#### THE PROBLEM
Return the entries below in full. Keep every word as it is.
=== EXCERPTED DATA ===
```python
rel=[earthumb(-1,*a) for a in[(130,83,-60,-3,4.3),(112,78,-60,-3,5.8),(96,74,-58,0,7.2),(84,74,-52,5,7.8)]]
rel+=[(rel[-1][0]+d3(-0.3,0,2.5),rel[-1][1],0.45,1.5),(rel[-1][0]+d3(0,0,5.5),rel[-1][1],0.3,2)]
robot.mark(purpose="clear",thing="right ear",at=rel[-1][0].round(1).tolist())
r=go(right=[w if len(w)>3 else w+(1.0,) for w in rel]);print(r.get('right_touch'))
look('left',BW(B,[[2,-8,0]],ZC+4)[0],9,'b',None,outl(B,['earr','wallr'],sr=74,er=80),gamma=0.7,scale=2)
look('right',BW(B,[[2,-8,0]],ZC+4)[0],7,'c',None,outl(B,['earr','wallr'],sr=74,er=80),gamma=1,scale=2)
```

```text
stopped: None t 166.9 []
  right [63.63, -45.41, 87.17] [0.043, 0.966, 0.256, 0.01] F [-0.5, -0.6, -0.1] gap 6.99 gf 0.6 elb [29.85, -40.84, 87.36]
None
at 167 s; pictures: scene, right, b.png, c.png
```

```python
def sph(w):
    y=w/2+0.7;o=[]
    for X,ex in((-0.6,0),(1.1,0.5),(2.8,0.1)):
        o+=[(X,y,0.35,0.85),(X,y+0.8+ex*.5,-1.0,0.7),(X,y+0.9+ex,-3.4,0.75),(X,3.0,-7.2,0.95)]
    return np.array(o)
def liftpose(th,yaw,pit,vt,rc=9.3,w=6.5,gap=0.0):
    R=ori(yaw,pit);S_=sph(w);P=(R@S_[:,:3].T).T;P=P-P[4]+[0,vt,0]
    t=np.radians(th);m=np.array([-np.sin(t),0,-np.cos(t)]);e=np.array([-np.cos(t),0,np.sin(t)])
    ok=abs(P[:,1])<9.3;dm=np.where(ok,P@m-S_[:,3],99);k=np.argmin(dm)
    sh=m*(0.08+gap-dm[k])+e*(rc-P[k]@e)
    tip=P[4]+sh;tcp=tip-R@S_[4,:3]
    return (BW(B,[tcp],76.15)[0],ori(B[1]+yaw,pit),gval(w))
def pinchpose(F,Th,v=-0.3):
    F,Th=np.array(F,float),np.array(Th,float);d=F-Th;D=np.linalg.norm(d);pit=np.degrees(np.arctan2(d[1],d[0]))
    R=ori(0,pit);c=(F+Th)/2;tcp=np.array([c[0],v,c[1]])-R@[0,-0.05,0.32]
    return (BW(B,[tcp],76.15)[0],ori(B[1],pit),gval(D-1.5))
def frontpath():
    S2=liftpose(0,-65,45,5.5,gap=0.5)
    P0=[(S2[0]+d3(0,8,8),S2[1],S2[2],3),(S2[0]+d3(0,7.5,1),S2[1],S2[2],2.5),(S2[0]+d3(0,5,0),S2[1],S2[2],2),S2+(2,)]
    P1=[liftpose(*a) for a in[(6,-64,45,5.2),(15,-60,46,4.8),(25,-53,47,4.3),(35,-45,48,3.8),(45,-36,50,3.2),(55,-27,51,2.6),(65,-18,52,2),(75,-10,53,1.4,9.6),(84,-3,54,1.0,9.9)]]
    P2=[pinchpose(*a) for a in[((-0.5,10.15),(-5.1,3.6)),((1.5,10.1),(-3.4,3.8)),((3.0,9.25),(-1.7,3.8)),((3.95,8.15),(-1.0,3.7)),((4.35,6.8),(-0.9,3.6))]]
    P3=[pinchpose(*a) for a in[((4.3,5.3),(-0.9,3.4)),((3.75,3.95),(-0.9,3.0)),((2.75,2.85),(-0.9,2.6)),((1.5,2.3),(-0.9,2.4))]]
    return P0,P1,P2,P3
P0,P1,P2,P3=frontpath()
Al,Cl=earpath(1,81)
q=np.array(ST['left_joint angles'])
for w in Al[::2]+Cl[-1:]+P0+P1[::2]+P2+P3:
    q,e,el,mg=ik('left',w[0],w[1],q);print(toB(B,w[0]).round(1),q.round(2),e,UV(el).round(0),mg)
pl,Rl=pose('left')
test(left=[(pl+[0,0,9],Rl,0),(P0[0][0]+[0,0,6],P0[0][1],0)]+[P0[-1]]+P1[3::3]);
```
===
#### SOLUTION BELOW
```python
rel=[earthumb(-1,*a) for a in[(130,83,-60,-3,4.3),(112,78,-60,-3,5.8),(96,74,-58,0,7.2),(84,74,-52,5,7.8)]]
rel+=[(rel[-1][0]+d3(-0.3,0,2.5),rel[-1][1],0.45,1.5),(rel[-1][0]+d3(0,0,5.5),rel[-1][1],0.3,2)]
robot.mark(purpose="clear",thing="right ear",at=rel[-1][0].round(1).tolist())
r=go(right=[w if len(w)>3 else w+(1.0,) for w in rel]);print(r.get('right_touch'))
look('left',BW(B,[[2,-8,0]],ZC+4)[0],9,'b',None,outl(B,['earr','wallr'],sr=74,er=80),gamma=0.7,scale=2)
look('right',BW(B,[[2,-8,0]],ZC+4)[0],7,'c',None,outl(B,['earr','wallr'],sr=74,er=80),gamma=1,scale=2)
```

```text
stopped: None t 166.9 []
  right [63.63, -45.41, 87.17] [0.043, 0.966, 0.256, 0.01] F [-0.5, -0.6, -0.1] gap 6.99 gf 0.6 elb [29.85, -40.84, 87.36]
None
at 167 s; pictures: scene, right, b.png, c.png
```

```python
def sph(w):
    y=w/2+0.7;o=[]
    for X,ex in((-0.6,0),(1.1,0.5),(2.8,0.1)):
        o+=[(X,y,0.35,0.85),(X,y+0.8+ex*.5,-1.0,0.7),(X,y+0.9+ex,-3.4,0.75),(X,3.0,-7.2,0.95)]
    return np.array(o)
def liftpose(th,yaw,pit,vt,rc=9.3,w=6.5,gap=0.0):
    R=ori(yaw,pit);S_=sph(w);P=(R@S_[:,:3].T).T;P=P-P[4]+[0,vt,0]
    t=np.radians(th);m=np.array([-np.sin(t),0,-np.cos(t)]);e=np.array([-np.cos(t),0,np.sin(t)])
    ok=abs(P[:,1])<9.3;dm=np.where(ok,P@m-S_[:,3],99);k=np.argmin(dm)
    sh=m*(0.08+gap-dm[k])+e*(rc-P[k]@e)
    tip=P[4]+sh;tcp=tip-R@S_[4,:3]
    return (BW(B,[tcp],76.15)[0],ori(B[1]+yaw,pit),gval(w))
def pinchpose(F,Th,v=-0.3):
    F,Th=np.array(F,float),np.array(Th,float);d=F-Th;D=np.linalg.norm(d);pit=np.degrees(np.arctan2(d[1],d[0]))
    R=ori(0,pit);c=(F+Th)/2;tcp=np.array([c[0],v,c[1]])-R@[0,-0.05,0.32]
    return (BW(B,[tcp],76.15)[0],ori(B[1],pit),gval(D-1.5))
def frontpath():
    S2=liftpose(0,-65,45,5.5,gap=0.5)
    P0=[(S2[0]+d3(0,8,8),S2[1],S2[2],3),(S2[0]+d3(0,7.5,1),S2[1],S2[2],2.5),(S2[0]+d3(0,5,0),S2[1],S2[2],2),S2+(2,)]
    P1=[liftpose(*a) for a in[(6,-64,45,5.2),(15,-60,46,4.8),(25,-53,47,4.3),(35,-45,48,3.8),(45,-36,50,3.2),(55,-27,51,2.6),(65,-18,52,2),(75,-10,53,1.4,9.6),(84,-3,54,1.0,9.9)]]
    P2=[pinchpose(*a) for a in[((-0.5,10.15),(-5.1,3.6)),((1.5,10.1),(-3.4,3.8)),((3.0,9.25),(-1.7,3.8)),((3.95,8.15),(-1.0,3.7)),((4.35,6.8),(-0.9,3.6))]]
    P3=[pinchpose(*a) for a in[((4.3,5.3),(-0.9,3.4)),((3.75,3.95),(-0.9,3.0)),((2.75,2.85),(-0.9,2.6)),((1.5,2.3),(-0.9,2.4))]]
    return P0,P1,P2,P3
P0,P1,P2,P3=frontpath()
Al,Cl=earpath(1,81)
q=np.array(ST['left_joint angles'])
for w in Al[::2]+Cl[-1:]+P0+P1[::2]+P2+P3:
    q,e,el,mg=ik('left',w[0],w[1],q);print(toB(B,w[0]).round(1),q.round(2),e,UV(el).round(0),mg)
pl,Rl=pose('left')
test(left=[(pl+[0,0,9],Rl,0),(P0[0][0]+[0,0,6],P0[0][1],0)]+[P0[-1]]+P1[3::3]);
```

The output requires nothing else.